Six ans après la mort de l’une de mes filles jumelles, la seconde est rentrée de son premier jour d’école en disant : « Prépare une dernière boîte à lunch pour ma sœur. »

Publié le 8 avril 2026
Six ans après la mort de l'une de mes filles jumelles, la seconde est rentrée de son premier jour d'école en disant : « Prépare une dernière boîte à lunch pour ma sœur. »

On m’a dit qu’une de mes jumelles était morte à la naissance. Pendant six ans, j’ai vécu avec ce deuil… avant de découvrir que ma fille était en réalité bien vivante.

Il y a des douleurs dont on ne se remet jamais vraiment.
Pour moi, tout a commencé il y a six ans, dans une chambre d’hôpital, entre les machines qui bipaient et les médecins qui parlaient trop vite.

J’ai donné naissance à des jumelles : Julie et Élise.
Mais on m’a dit qu’une seule avait survécu.
Je n’ai même jamais pu voir l’autre bébé. On m’a parlé de complications, de malchance, de tragédie. Alors j’ai pleuré, j’ai fait mon deuil, et j’ai essayé de continuer à vivre pour Julie, la seule fille qu’il me restait.

Mais en réalité… je n’avais jamais perdu mon autre fille.

Une phrase qui a tout changé

Six ans plus tard, le premier jour d’école primaire de Julie était censé être un nouveau départ.
Je l’ai déposée à l’école, nerveuse mais heureuse pour elle.

L’après-midi, elle est rentrée en courant à la maison et a dit :
« Maman, demain tu dois préparer un autre déjeuner ! »

Je lui ai demandé pourquoi.
Elle a répondu simplement :
« Pour ma sœur. »

Je me suis figée.
Je lui ai expliqué qu’elle n’avait pas de sœur. Mais elle a insisté :
« Si, je l’ai rencontrée aujourd’hui. Elle s’appelle Lise. Et elle me ressemble exactement. »

Un frisson m’a parcouru.

La photo qui a tout confirmé

Julie avait un appareil photo jetable pour son premier jour d’école.
Elle m’a montré les photos qu’elle avait prises.

Et là, je l’ai vue.
Deux petites filles côte à côte… identiques.
Les mêmes yeux.
Les mêmes cheveux.
Les mêmes taches de rousseur.

J’ai senti mon cœur s’arrêter.
Au fond de moi, je savais déjà que ce n’était pas une coïncidence.

La rencontre devant l’école

Le lendemain matin, je suis allée à l’école avec Julie.
Elle m’a montré la petite fille près d’un arbre, avec sa mère… et derrière elles, il y avait quelqu’un que je reconnaîtrais entre mille.

Marie, l’infirmière de la maternité.
À ce moment-là, j’ai compris que quelque chose de terrible s’était passé.
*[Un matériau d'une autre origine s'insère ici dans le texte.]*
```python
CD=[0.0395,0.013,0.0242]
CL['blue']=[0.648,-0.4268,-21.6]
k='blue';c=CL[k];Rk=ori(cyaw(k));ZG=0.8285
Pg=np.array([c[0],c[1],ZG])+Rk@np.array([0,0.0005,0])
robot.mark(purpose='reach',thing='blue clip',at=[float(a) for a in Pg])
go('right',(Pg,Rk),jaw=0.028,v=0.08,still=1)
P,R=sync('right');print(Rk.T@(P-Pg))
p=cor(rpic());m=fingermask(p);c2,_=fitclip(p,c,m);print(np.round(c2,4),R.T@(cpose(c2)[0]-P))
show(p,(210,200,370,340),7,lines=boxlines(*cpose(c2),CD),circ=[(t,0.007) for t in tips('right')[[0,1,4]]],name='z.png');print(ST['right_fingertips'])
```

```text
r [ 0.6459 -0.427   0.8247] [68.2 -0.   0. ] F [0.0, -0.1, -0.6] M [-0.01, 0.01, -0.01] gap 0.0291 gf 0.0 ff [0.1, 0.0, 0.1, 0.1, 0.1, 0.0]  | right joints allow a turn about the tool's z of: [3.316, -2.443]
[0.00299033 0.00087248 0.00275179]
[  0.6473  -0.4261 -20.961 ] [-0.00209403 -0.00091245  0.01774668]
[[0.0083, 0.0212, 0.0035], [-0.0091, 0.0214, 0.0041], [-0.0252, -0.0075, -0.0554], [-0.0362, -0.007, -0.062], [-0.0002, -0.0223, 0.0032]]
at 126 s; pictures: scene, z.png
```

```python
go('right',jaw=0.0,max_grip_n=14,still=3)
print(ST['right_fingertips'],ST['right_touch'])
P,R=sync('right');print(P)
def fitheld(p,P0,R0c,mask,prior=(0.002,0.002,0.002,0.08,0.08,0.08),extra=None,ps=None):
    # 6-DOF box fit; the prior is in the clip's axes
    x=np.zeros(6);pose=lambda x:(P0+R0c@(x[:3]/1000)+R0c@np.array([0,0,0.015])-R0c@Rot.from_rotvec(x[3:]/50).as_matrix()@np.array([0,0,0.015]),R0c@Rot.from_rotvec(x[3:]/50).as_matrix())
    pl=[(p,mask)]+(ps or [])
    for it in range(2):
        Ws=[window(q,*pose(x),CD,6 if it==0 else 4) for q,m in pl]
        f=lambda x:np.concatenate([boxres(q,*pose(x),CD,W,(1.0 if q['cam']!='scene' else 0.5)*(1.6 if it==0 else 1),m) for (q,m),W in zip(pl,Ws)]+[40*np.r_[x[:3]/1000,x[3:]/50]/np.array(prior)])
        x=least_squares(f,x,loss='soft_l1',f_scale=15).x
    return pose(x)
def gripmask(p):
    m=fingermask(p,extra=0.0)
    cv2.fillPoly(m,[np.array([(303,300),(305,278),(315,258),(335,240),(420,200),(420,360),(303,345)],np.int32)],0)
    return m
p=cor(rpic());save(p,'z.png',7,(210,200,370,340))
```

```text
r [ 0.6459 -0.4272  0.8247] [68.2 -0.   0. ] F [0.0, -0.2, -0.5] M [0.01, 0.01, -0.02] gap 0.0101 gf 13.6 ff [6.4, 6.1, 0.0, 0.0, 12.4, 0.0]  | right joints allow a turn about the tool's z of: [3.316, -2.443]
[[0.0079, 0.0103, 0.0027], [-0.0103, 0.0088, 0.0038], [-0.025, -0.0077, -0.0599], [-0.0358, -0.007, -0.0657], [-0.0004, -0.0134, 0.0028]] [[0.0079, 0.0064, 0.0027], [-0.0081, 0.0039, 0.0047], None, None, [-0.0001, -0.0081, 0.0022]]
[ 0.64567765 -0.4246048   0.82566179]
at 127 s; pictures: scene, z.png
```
La mère de Lise s’est approchée de moi et m’a dit :
« Nous devons parler. »

Elle m’a expliqué qu’elle avait découvert la vérité deux ans plus tôt, après que Lise ait eu besoin d’une transfusion sanguine et qu’ils aient découvert qu’ils n’étaient pas compatibles.
En faisant des recherches, elle avait trouvé un dossier falsifié.
Mon bébé n’était jamais mort.

La terrible vérité

Plus tard, Marie, l’infirmière, a tout avoué.
Cette nuit-là à la maternité, il y avait du chaos.
Les bébés avaient été placés dans les mauvais dossiers.
Quand elle s’en est rendu compte, elle a paniqué.
Au lieu de corriger l’erreur, elle a menti.
Et un mensonge en a entraîné un autre… pendant six ans.

Pendant six ans, j’ai pleuré une fille qui était vivante.
Pendant six ans, une autre femme a élevé mon enfant sans connaître la vérité au début.
Pendant six ans, deux sœurs jumelles ont grandi séparées.

Apprendre à partager l’amour

La colère, la douleur et la tristesse étaient immenses.
Mais une chose était évidente :
Les deux petites filles étaient sœurs. Et cela ne changerait jamais.

La femme qui avait élevé Lise l’aimait vraiment.
Et Lise l’aimait comme sa mère.

Nous avons donc décidé d’apprendre à vivre autrement.
Pas comme des ennemies.
Mais comme deux mères liées par deux enfants.

Une nouvelle vie

Quelques mois plus tard, nous étions toutes les trois au parc :
Julie, Lise et moi, allongées sur une couverture de pique-nique, en train de rire et de manger une glace.

Nous avons commencé une tradition :
prendre des photos avec des appareils photo jetables de différentes couleurs pour créer de nouveaux souvenirs.

Parce que personne ne peut me rendre les six années perdues.
Mais maintenant, chaque jour compte.
Et plus personne ne me volera un seul jour avec mes filles.